The High Cost of Prisoner Lawsuits to California Taxpayers
Published In: Citizens in Chains: The High Cost of Prisoner Lawsuits
Publication date:
08/01/2008
Publisher: Citizens Against Lawsuit Abuse
Already, Federal Receiver J. Clark
Kelso has requested $70 million immediately and $3.4 billion in the next fiscal year
to pay for prison health care facilities if lawmakers do not agree to borrow money to
do so.3 While Kelso battles for money, a recent poll found that nearly half of
California voters would favor cutting money from prisons and corrections over any
other major area of state spending.
It is in the context of the state’s budgetary woes that a critical eye should be placed
on a great expense to California’s prisons: the legal fees it incurs as a result of
lawsuits filed by prisoners.

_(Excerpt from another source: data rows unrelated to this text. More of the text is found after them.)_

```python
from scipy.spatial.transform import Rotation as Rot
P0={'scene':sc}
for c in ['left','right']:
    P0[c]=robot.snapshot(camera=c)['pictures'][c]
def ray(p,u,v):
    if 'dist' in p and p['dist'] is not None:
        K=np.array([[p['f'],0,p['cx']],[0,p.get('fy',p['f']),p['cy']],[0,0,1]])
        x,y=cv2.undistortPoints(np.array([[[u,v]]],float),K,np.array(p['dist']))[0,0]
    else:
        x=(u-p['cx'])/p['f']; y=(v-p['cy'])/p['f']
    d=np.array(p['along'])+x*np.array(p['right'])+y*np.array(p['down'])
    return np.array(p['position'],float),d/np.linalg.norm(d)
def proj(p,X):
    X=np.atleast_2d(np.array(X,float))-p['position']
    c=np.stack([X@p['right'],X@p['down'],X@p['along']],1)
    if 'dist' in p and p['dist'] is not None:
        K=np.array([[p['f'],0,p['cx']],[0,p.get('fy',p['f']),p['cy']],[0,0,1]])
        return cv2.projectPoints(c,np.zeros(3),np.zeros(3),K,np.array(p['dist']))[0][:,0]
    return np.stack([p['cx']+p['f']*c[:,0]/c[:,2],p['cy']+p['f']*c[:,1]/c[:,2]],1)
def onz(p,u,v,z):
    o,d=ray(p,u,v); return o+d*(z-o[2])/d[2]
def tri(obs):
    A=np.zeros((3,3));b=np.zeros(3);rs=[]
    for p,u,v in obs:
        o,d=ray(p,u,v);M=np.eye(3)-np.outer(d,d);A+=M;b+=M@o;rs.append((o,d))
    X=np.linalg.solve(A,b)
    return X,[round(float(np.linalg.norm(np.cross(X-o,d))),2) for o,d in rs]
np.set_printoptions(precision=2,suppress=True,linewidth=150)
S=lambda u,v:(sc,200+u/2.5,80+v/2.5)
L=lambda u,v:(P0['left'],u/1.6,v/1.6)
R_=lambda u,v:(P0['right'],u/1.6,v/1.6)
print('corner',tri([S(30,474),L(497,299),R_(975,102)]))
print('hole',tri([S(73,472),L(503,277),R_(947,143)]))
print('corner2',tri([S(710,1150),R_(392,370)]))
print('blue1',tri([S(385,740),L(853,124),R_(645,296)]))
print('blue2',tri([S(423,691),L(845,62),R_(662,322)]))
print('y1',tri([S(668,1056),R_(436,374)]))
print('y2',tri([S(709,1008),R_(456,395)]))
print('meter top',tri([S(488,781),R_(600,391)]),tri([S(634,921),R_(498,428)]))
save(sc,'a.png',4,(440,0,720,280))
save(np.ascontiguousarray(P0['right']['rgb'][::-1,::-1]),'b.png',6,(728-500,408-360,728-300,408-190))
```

These lawsuits are a burden to our prisons and to our
courts. While some lawsuits are justified, such as the lawsuits that identified the
problems in prisoner health care that led to the installment of Federal Receiver
Kelso, myriad other lawsuits delay the process for Californians who are not in
prison, but rather awaiting justice from our already clogged court system. Many
lawsuits filed by prisoners are minor grievances at best, which—if they have any
merit at all—deserve only modest payments far less than the state’s cost to process
the cases. At worst, these frivolous lawsuits amount to a very expensive taxpayerfunded
hobby for prisoners while they await parole.